После последних ее слов между ними стало очень тихо, но девушка больше не пыталась нарушить затягивающуюся паузу. Докурив вторую сигарету, она теперь просто смотрела куда-то перед собой и меланхолично крутила в руках смартфон.
А Пако меж тем ощущал в себе нечто сродни гордости: разумеется, в ненависти Роза была такой же свирепой, как и в любви. И если Висенте об этом не догадался, то…
– Возможно, он даже заслужил это, – наконец негромко произнес он.
– Наверное, – будто бы отмахнулась от темы этого разговора девушка и почти сразу перешла к той, что, очевидно, занимала ее в данный момент гораздо сильнее: – Что ты решил в итоге? Мы… отлично поболтали и вот это все, но, кажется, пора заканчивать. Ты так… не считаешь?
Лицо ее в этот момент приобрело темное, непроницаемое выражение, затянутое густой поволокой бессилия и покорности судьбе. Словно заново пережитая история с Висенте выжала из Розы последние душевные силы и волю к борьбе.
– Я знаю, – мягко подтвердил парень.
Потом медленно поднял руку и провел пальцами по щеке девушки, вынуждая ее, невольно подавшись навстречу, закрыть глаза и в очередной раз шумно втянуть носом.
– Я… не могу больше, Пако, – едва слышно выдохнула она, разламываясь под его незамысловатой лаской, как тонкая корочка льда. – Я правда больше не могу… презирать и винить себя за то, что сделала с тобой. Это просто невыносимо. Я думаю об этом каждый день и не нахожу выхода. Словно… бьюсь лбом в стену. Все зашло слишком далеко, и у меня не осталось сил… справляться с этим. Вообще никаких, понимаешь? Совершенно. Поэтому если ты собираешься уйти, то сделай это уже наконец и прекрати мучить меня. Пожалуйста, я очень тебя прошу, просто…
Пако не дал ей договорить, подавшись вперед и накрыв ее губы своими. В тот момент он уже все для себя решил и потому целовал девушку глубоко и пылко, почти задыхаясь от полыхающих в груди чувств, в которых сгорали без остатка и сомнения, и обида, и даже неизбывная тревога перед трагичным будущим, что подстерегало их обоих где-то за границами этой ночи.
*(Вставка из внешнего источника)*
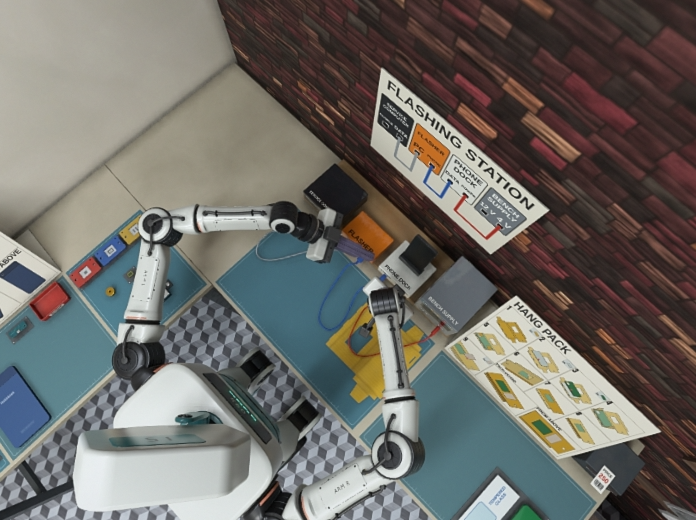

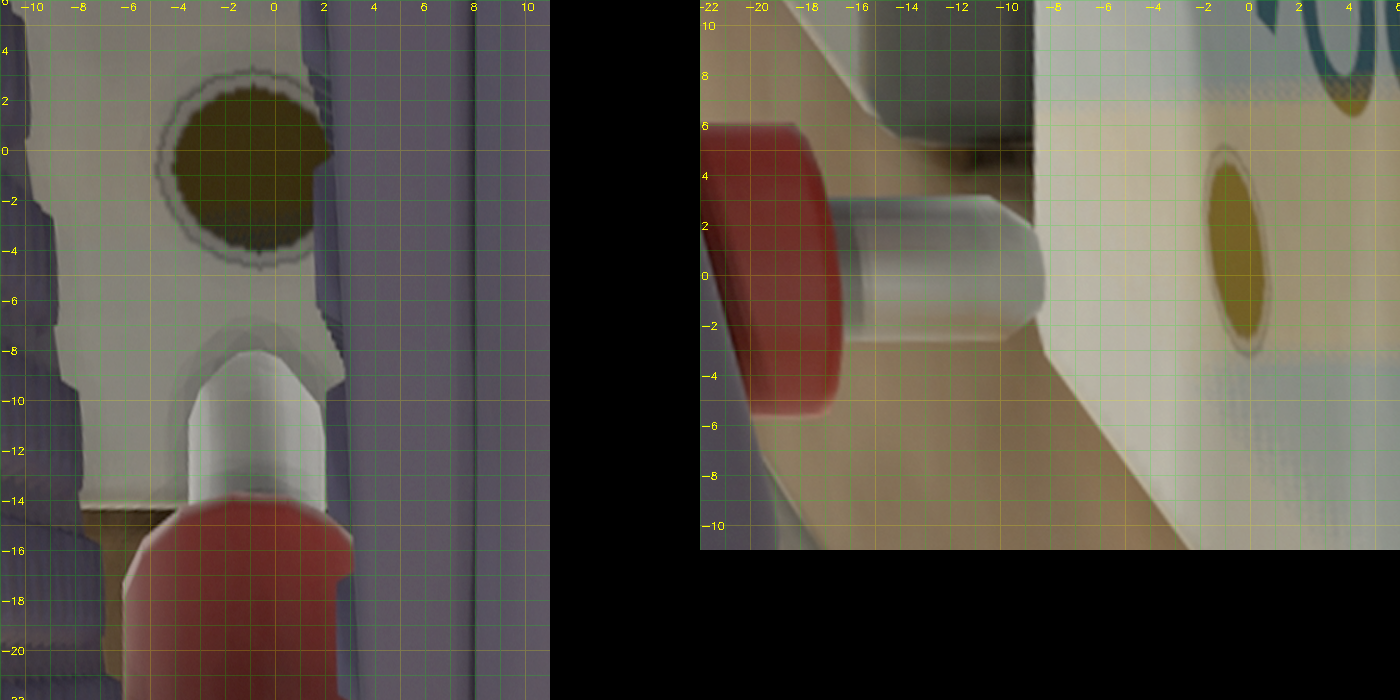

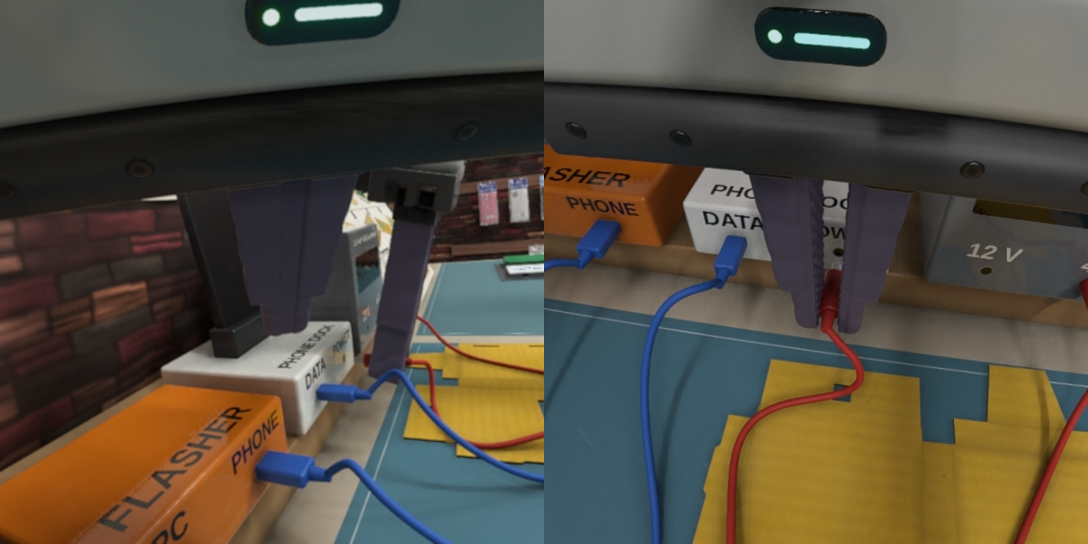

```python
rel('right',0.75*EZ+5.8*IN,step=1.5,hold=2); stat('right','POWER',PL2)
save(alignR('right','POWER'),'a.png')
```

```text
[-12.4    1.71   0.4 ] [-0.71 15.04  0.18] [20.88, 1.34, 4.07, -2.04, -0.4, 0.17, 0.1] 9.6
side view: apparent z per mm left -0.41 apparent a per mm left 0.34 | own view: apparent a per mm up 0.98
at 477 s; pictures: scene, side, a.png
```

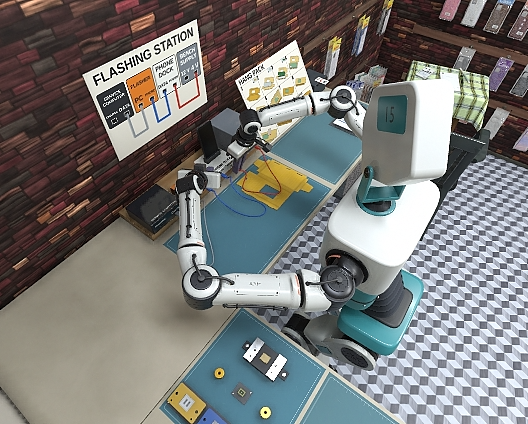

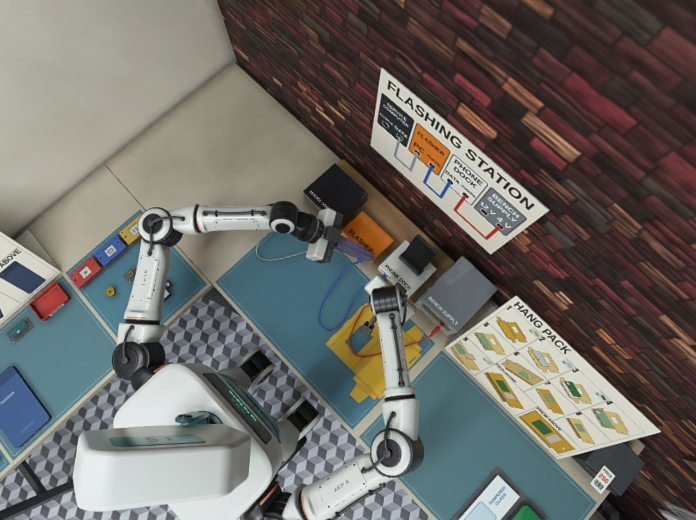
И, может быть, дело было в алкоголе или усталости, но когда парень отстранился, ощутив, как их поцелуй налился горячей солью от бегущих по щекам девушки слез, в размазанных очертаниях лица Розы он увидел другое – торжествующее, насмешливое, скалящееся мертвой улыбкой лицо Санта Муэрте. Видение исчезло почти сразу, стоило ему ошарашенно моргнуть, но и этого было достаточно, чтобы внутри у него все похолодело и оборвалось в ясном понимании момента.
– Я не уйду, – убежденно проговорил он, тем самым подписывая самому себе приговор. – Обещаю, Роза, я больше никогда тебя не оставлю, – и снова поцеловал ее.